他單手撐著下巴,另一隻手把玩著剛纔撿起的羊脂玉,哢嚓一聲,那塊價值連城的古玉在他指尖被捏成了齏粉。
「從今天起,朝堂姓洛。」
「江南的災,本王治。大梁的仗,本王打。」
「至於那個什麼蘇貴妃……」
「阿凡!你怎麼能這樣對皇上!」
一聲悽厲而動人的喊叫從殿外傳來。
蘇軟軟不知道什麼時候換了一身素白的羅裙,長髮披散,赤著雙腳,一路奔跑而來。她那嬌小的身軀在風中搖曳,彷彿一朵隨時會凋零的白蓮花。

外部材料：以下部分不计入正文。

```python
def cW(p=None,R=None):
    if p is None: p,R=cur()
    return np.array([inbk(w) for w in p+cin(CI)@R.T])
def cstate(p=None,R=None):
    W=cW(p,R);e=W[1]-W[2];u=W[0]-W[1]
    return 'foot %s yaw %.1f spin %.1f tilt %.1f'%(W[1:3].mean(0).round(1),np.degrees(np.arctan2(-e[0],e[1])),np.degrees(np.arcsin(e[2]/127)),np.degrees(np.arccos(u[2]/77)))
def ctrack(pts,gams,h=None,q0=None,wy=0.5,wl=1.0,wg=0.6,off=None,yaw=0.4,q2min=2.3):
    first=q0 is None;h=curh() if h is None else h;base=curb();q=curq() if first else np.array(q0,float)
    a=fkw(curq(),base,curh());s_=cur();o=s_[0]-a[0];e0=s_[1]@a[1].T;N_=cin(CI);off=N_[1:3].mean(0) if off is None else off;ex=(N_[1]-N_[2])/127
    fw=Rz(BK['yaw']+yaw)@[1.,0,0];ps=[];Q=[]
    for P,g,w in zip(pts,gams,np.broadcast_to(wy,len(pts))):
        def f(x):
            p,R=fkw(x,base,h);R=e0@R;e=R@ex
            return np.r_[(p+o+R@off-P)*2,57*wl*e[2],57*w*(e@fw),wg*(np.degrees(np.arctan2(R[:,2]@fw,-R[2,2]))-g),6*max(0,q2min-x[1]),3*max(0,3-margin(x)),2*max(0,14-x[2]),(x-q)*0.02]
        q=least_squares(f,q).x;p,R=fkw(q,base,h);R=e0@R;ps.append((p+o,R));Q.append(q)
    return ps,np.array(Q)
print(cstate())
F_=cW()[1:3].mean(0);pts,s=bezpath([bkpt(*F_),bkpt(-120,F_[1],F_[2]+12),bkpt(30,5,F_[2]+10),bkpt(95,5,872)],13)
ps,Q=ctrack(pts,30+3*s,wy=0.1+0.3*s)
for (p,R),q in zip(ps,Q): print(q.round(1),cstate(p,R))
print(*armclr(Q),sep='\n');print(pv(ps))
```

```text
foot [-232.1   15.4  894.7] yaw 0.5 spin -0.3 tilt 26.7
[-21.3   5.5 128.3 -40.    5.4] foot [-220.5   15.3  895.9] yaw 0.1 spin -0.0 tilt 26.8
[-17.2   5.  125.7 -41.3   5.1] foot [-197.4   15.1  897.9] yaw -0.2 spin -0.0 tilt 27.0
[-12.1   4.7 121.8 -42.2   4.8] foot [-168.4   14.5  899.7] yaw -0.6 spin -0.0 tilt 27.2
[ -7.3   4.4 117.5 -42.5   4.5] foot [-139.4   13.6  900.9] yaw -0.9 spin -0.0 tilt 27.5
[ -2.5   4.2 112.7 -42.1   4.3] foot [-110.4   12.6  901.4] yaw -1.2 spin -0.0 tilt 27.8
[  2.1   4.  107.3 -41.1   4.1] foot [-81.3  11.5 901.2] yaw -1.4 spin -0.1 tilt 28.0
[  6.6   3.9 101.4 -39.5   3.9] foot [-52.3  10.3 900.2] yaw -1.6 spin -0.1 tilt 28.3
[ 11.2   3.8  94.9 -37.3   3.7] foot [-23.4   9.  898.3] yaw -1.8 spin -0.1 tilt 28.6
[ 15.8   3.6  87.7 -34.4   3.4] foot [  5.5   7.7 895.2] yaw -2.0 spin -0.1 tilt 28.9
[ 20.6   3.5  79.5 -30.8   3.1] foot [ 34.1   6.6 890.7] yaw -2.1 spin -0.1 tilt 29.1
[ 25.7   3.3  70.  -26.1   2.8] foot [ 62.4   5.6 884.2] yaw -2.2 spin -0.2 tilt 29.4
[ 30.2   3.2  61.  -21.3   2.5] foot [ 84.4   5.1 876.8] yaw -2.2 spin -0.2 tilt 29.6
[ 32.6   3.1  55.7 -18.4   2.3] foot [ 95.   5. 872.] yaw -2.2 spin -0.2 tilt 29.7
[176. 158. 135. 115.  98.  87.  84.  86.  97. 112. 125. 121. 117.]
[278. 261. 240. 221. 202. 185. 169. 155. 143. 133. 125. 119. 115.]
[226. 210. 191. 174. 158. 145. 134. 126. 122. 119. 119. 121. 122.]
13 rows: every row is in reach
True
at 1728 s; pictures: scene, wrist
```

她衝入大殿,看到摔在地上的皇帝,眼眶瞬間紅了,撲過去抱住小皇帝:「皇上!臣妾冇用,害得你受了這樣的委屈。阿凡,你有什麼衝著我來,你不要傷害皇上!」
她一邊說著,一邊施展出了這方世界的頂級規則——「萬人迷光環」。
一股粉色的霧氣在她周身繚繞,大殿內不少禁衛軍的眼神開始變得迷離,甚至連那些原本被嚇破膽的大臣,看向蘇軟軟時,眼神也逐漸從恐懼變成了迷醉。
洛凡坐在龍椅上,麵無表情地看著她表演。